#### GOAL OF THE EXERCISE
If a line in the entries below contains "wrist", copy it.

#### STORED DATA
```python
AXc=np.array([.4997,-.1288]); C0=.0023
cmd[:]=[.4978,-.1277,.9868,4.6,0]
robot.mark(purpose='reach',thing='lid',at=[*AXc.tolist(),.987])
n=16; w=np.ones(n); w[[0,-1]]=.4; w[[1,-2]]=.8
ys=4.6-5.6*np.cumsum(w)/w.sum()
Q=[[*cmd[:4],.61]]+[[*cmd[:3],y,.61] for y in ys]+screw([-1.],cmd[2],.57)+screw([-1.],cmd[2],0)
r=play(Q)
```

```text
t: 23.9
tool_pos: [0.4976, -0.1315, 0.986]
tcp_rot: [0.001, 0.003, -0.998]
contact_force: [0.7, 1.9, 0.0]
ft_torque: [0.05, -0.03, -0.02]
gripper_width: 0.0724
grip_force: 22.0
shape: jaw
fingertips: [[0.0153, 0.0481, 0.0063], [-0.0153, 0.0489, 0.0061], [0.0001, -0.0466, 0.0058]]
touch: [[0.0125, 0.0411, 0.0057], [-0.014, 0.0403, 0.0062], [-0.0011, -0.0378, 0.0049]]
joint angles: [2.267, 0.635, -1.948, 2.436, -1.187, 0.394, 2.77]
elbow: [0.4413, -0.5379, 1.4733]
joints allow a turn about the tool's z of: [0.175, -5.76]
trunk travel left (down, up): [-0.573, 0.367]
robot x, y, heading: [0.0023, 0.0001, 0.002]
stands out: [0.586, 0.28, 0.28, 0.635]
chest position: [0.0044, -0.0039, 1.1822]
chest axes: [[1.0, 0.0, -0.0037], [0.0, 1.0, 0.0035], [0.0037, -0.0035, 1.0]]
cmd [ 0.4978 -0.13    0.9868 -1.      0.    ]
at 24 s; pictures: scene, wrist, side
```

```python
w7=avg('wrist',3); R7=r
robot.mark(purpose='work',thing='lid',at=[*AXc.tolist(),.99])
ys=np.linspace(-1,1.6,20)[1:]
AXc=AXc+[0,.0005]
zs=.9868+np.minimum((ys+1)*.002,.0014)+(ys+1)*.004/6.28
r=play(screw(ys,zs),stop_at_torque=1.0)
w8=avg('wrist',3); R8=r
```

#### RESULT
at 24 s; pictures: scene, wrist, side
w7=avg('wrist',3); R7=r
w8=avg('wrist',3); R8=r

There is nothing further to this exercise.